Out of all these the cash-out behavior part is one of the most interesting parts of the transaction analysis.
This is because it provides the targeted confirmation on criminal activities and behaviors related to the ransomware attackers with an intention to use their illegal Bitcoin proceeds.
However, the specific techniques for transaction analysis may vary depending on the intelligence-forensics continuum.
However, with the addition of data attributes to the nodes and vertices of a graph by labeling, it will help a lot in finding similarity and trends by using graph machine learning algorithms.
Therefore, to sum up, it can be said that the ability to use high performance computing to huge amounts of transactional and other data in the Bitcoin network and ecosystem may enhance the efficiency of analysis.
However, please be informed that all these techniques explained in this article are pretty restricted on their own.

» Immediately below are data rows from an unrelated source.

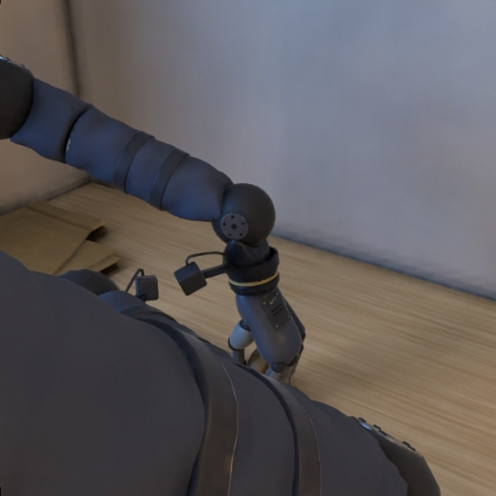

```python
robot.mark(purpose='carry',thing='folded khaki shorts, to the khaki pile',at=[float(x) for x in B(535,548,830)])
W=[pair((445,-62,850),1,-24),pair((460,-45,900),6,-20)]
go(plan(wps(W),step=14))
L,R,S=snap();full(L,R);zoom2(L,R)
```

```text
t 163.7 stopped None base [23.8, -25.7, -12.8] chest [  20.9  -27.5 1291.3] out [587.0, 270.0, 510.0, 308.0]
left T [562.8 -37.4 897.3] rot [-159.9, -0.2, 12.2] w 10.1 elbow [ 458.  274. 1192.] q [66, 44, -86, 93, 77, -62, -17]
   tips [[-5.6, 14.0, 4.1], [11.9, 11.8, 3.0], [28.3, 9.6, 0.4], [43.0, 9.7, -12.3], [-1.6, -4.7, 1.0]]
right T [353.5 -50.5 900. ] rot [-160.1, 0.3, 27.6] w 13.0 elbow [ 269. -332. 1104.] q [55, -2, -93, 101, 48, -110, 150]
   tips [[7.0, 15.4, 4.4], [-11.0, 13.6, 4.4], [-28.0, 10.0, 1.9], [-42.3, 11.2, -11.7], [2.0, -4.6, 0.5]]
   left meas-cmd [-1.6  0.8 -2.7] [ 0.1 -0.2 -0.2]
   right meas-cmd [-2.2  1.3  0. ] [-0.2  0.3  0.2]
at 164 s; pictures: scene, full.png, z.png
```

Therefore, it is needed to use a combination of them to create a more formidable arsenal which will produce results that will be much greater and better than each of these techniques when applied in isolation.

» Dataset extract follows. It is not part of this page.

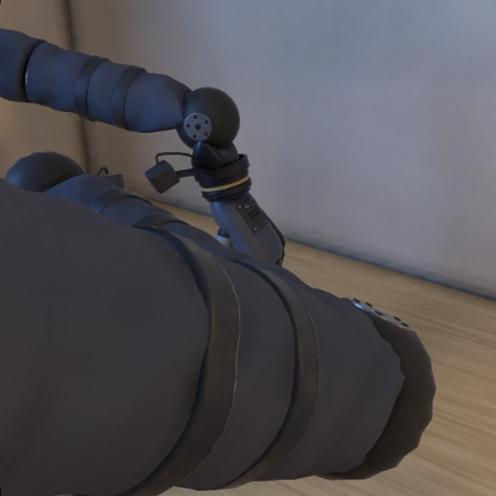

Also, all these techniques to examine Bitcoin blockchain to identify illicit transactions on it need a proper coordination among the humans and machines.
Combining the machine powered analysis techniques with the human expertise and subject matter will help further in contextualizing the available and analyzed data for law enforcement, forensic interpretations, intelligence collection and investigation.
And most importantly, enforcement of AML-CTF laws and KYC provisions for Bitcoin transactions will surely hinder those who want to misuse the innovative functionality for illicit benefits.
However, the law enforcement agencies can only benefit from it only when they, the cryptocurrency service providers, and the Financial Intelligence Units cooperate with each other by sharing information.
So, now you know the different analysis techniques for illicit Bitcoin transactions and why people cannot hide making one.
These techniques allow identifying the real world participants and lower the level of anonymity in a Bitcoin transaction.
This reduces criminal activities which is good for all.